Is it realistic to think that the TPNW treaty will be ratified, after the US pulled out of the INF treaty banning medium-range missiles and with the current threat of war with Iran?

Snyder: In the ‘80s as well, there were investments of billions of dollars in both the US and in the USSR for nuclear war, but international pressure stopped that arms race. And when Bolton said he wanted to shelve multilateralism by denouncing the INF treaty and the agreement with Iran, major industry players such as Boeing, Lockheed Martin and Raytheon had already pocketed contracts worth hundreds of billion dollars by the end of 2018. But even without the INF treaty, for example, Italy has said it will not accept any more missiles. And this has major implications, because when there is a risky investment, finance tends to pull out. The arms producing industries make profits only on the first contract, due to the announcement effect which sends their share prices up, so they need constant announcements of new contracts and an atmosphere of constant threat. Today, Japanese banks have already started to withdraw from such investments.

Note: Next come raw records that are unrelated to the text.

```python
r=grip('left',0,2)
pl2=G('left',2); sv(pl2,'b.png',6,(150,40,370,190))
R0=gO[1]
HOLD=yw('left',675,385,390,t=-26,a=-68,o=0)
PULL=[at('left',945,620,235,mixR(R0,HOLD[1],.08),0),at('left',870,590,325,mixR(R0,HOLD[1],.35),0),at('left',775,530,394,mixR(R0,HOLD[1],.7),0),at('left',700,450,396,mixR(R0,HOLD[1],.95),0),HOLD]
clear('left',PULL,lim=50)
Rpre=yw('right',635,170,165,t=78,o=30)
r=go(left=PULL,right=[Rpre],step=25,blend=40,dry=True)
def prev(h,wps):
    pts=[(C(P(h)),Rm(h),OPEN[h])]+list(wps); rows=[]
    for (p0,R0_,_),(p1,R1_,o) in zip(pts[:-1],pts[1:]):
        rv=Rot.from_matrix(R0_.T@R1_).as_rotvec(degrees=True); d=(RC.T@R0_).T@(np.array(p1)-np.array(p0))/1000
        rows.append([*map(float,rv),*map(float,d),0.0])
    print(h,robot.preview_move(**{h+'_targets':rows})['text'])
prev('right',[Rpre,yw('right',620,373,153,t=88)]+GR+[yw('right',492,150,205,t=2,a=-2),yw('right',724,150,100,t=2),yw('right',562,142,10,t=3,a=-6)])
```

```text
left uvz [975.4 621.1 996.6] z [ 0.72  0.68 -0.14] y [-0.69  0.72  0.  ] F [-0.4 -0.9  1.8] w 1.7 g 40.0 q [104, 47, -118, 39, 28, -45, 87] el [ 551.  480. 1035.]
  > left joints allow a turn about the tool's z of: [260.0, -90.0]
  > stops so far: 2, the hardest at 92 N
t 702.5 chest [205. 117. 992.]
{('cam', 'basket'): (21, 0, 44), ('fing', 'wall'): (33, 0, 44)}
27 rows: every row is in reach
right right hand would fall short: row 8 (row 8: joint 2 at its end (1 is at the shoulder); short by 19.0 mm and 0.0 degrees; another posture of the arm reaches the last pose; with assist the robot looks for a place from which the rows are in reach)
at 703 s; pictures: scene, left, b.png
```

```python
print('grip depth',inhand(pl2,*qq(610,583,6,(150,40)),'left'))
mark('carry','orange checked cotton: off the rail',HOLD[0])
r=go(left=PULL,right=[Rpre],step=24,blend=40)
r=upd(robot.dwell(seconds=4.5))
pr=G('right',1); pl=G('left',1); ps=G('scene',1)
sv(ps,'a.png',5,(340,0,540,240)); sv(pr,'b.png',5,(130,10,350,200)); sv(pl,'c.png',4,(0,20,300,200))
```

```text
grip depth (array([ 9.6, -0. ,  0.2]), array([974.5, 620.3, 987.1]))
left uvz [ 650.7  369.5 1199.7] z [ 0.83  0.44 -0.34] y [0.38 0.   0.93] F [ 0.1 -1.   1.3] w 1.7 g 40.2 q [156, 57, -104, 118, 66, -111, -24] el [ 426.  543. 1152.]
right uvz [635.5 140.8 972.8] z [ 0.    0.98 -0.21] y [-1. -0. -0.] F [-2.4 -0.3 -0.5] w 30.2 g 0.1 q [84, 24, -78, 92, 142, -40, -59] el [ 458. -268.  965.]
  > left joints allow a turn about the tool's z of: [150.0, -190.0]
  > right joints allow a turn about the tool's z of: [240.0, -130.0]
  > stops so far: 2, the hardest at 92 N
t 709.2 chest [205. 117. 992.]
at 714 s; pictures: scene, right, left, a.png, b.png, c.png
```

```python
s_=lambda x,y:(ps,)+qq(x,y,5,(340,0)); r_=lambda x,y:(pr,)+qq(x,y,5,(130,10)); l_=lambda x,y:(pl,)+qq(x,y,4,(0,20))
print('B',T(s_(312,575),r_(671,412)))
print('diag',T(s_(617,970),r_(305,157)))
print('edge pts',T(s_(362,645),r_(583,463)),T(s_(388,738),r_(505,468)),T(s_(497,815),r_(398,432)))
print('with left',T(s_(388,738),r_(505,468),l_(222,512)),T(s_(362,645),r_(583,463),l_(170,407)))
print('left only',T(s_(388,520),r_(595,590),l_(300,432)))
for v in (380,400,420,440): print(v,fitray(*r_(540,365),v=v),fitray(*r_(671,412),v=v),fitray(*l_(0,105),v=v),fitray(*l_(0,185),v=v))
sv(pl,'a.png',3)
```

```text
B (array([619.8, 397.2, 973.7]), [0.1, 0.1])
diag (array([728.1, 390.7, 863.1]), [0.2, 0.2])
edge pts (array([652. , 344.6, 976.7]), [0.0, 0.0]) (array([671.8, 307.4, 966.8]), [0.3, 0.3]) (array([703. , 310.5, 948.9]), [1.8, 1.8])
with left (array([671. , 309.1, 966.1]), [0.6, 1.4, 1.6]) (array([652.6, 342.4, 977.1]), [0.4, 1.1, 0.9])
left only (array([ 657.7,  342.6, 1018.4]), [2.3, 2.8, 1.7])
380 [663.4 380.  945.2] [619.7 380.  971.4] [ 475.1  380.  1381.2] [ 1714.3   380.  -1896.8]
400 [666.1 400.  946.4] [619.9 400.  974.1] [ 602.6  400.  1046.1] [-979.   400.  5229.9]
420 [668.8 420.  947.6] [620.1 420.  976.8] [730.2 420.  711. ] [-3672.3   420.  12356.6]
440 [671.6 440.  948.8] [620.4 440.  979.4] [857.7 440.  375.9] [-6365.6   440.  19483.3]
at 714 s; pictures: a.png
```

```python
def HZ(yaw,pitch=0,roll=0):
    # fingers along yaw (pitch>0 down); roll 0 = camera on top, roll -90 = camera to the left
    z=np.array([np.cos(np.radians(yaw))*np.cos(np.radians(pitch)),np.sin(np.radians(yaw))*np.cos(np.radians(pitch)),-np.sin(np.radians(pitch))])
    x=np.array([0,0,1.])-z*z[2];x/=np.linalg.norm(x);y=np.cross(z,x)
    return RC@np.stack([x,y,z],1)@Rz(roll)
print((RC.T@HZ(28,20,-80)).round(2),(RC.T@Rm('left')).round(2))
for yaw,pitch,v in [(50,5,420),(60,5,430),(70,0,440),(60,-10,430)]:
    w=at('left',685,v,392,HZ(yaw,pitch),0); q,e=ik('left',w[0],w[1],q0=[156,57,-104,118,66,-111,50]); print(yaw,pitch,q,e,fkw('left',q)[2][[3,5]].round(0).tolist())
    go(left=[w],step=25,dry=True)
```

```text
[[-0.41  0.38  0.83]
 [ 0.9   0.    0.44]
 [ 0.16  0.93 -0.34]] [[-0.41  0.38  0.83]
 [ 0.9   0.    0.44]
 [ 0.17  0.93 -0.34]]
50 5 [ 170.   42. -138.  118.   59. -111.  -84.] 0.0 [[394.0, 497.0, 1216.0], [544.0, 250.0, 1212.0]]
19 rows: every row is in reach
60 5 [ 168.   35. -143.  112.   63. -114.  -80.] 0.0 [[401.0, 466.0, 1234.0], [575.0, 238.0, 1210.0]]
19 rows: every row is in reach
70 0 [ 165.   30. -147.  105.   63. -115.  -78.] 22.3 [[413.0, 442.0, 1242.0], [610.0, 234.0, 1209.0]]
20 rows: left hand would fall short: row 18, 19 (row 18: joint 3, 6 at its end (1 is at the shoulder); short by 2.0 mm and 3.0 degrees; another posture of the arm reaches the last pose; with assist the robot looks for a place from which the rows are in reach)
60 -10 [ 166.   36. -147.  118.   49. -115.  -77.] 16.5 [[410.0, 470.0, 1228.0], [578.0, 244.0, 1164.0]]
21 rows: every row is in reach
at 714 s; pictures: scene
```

Where is the ratification process at the moment?

Minor: Today, we have the signatures of 79 countries. and 32 of the 50 full ratifications that are needed. We have made progress. But even before ratification, the new treaty could provide access to a rules-based framework to help people who have suffered due to bombings and nuclear tests. Making a soft entrance into this network may be of interest to Japan, but also to Australia, and during the last few months Kazakhstan and the Republic of Kiribati have already joined. If Italy were to also take this step, it would be a significant one.

Is there any ongoing dialogue with the new yellow-red government?

Vignarca: We have sent Italian MPs a letter of support for the UN nuclear weapons ban, noting that during the last legislature Luigi Di Maio had also expressed his support, and that the polls show that 70% of Italians want it to be ratified. Two days ago, 14 M5S senators gave us a positive answer, including the chairman of the Senate Foreign Relations Committee, Vito Petrocelli, the head of the M5S group, Gianluca Ferrara, and the vice president of the Defense Committee, Daniela Donno.